Adolescents and young adults in Maryland access addiction treatment through pathways that include SAMHSA-funded prevention programs in schools, the federally funded Adolescent Community Reinforcement Approach (A-CRA), and family-based interventions reimbursable under Medicaid Early Periodic Screening Diagnostic and Treatment (EPSDT) benefits. Parents seeking adolescent treatment in Maryland are typically directed first to the SAMHSA treatment locator, then to age-appropriate licensed providers.
Domestic violence intersects with addiction in many Maryland households. The National Domestic Violence Hotline (1-800-799-SAFE) provides 24/7 support and connects callers to local resources including emergency shelter, legal advocacy, and counseling. Maryland domestic-violence shelters generally accept residents with active addiction; they may require sobriety on premises but do not gatekeep based on substance-use history. Many advocate for integrated treatment addressing both safety and recovery.

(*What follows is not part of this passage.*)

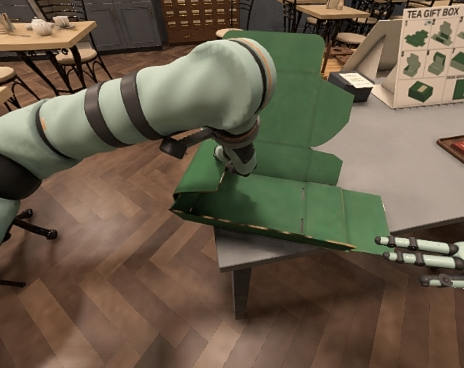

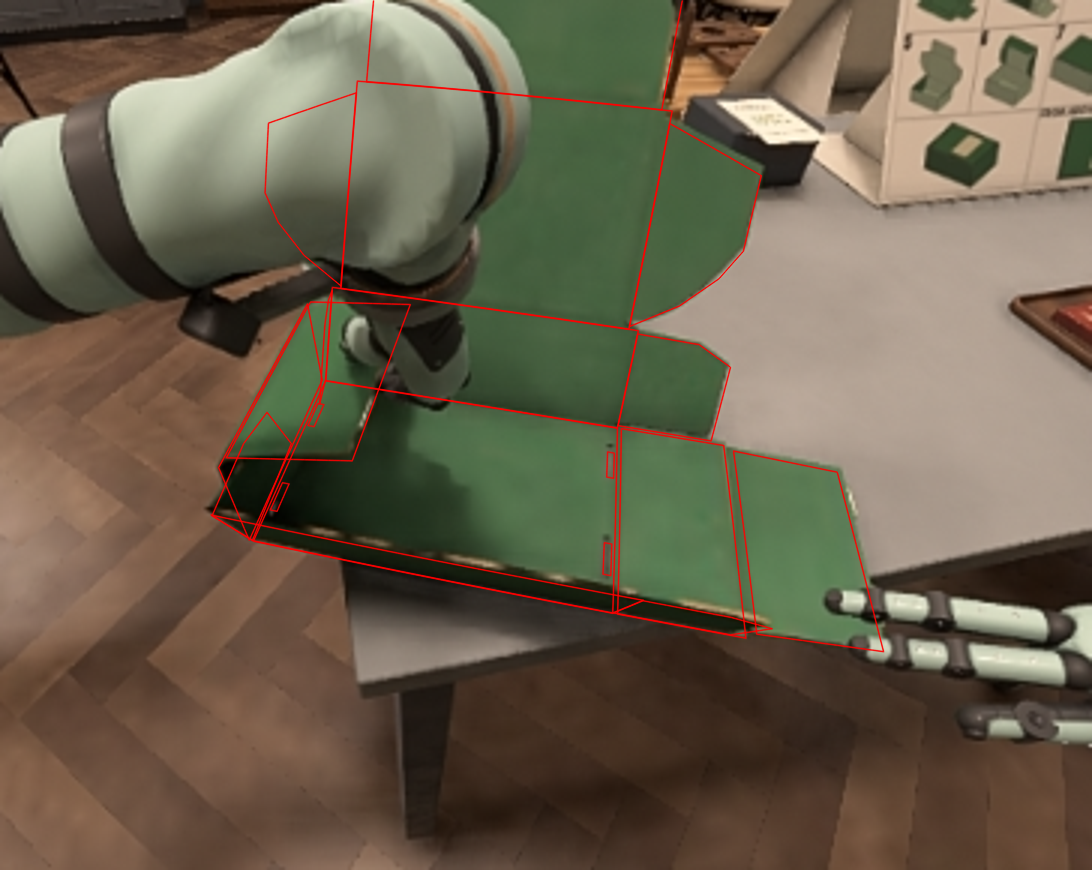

Federal Parity Law (MHPAEA) protects Maryland patients from discriminatory insurance treatment of substance-use disorders. If your insurer imposes more restrictive authorization, copay, day-limit, or treatment-limit requirements on addiction care than on comparable medical care, that may constitute a parity violation. Patients can file complaints with the Maryland Department of Insurance or the U.S. Department of Labor (for ERISA-governed plans). Parity complaints have produced settlements and policy changes nationally.